Afraid, obviously, of his proofs. All three of them were afraid of his proofs.”

“Letters, of course,” muttered the Judge.

Ellery waved his hand. “It doesn’t matter. Whatever they are, these women consider them frightfully important. But there’s something even more interesting about the situation. Has it occurred to you to wonder why Marco wanted Mrs. Constable and Mrs. Munn here?”

“The sadistic impulse, I suppose. But no— With a man of Marco’s calibre...”

“There, you see?” said Ellery sadly. “That’s the sort of mess psychology gets you into. Sadism! No, no, Solon; something much less subtle than that... Blackmail.”

Judge Macklin stared. “Thunder, yes! I’m fogged tonight. Love-letters-blackmail. They go together, true enough.”

“Precisely. And getting the three victims together suggests that the gentleman was setting himself for — what?”

“The ‘clean-up’ he began to write about to Penfield in that letter when he was murdered!”

Ellery frowned. “From that point, it was child’s play. These women have been desperate, the three of them. Marco would not be a piker; not he, from what we’ve been able to piece together about him. If he demanded blackmail, it must have run into money. He may have been too greedy; probably was. The result was a temporary stalemate, during which some one obligingly snuffed out his worthless life. But the proofs — the letters, whatever they are — still existed. Where were they?” Ellery lit another cigaret. “I saw then that these women would take any chance to get them back. They would move heaven and earth to find them. The most logical place to search would be Marco’s room. Consequently,” he sighed, “I suggested that friend Roush indulge his need for slumber.”

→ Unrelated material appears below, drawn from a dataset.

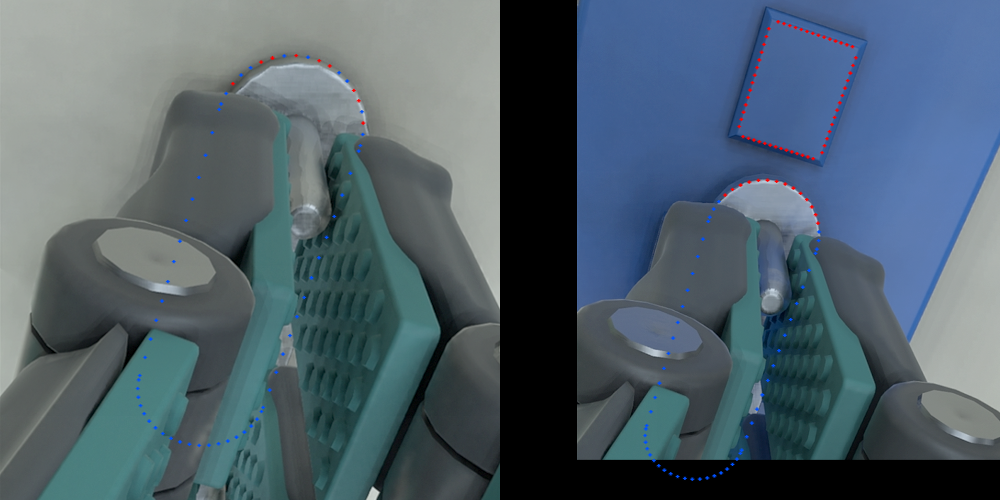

“I hadn’t thought of blackmail,” confessed the old gentleman, “but I did see — after the event — what these women must have been looking for in Marco’s room. Good heavens!” He sat up suddenly in bed.

“What’s the matter?”

“Mrs. Godfrey! Certainly she wouldn’t allow an opportunity like this one, tonight, to pass! Was she present when you dropped the hint about the room’s being left unguarded?”

“She was.”

“Then she’ll be looking—”

“She has, Oscar, she has,” said Ellery mildly. He rose and stretched his arms. “Lord, I’m fagged! I believe I’ll go back to bed. And you’d better do the same.”

“You mean,” cried the Judge, “that Mrs. Godfrey has already searched the room next door tonight?”

“At exactly one o’clock this morning, my dear sir. Odd — just twenty-four hours after her most prominent guest departed this life. Oh, well, that’s just a delicate touch of Mother Coincidence’s. I was at that convenient balcony-window. I will say that she was more scrupulous about it than the impetuous Mrs. Munn. Left the place neat as whisky.”

“Then she’s found them!”

“No,” said Ellery, going to the communicating door, “she has not.”

“But that means—”

“That means they aren’t there.”

The Judge gnawed his upper lip in exasperation. “But how in the name of the thousand devils can you know that so positively?”

“Because,” said Ellery with a sweet smile, opening the door, “at twelve-thirty precisely I searched the room myself. Now, now, Solon, you’ll work yourself into a fever. Off to sleep with you! You’ll need all the rest you can get. I have the feeling that tomorrow will bring a celestial display of fireworks.”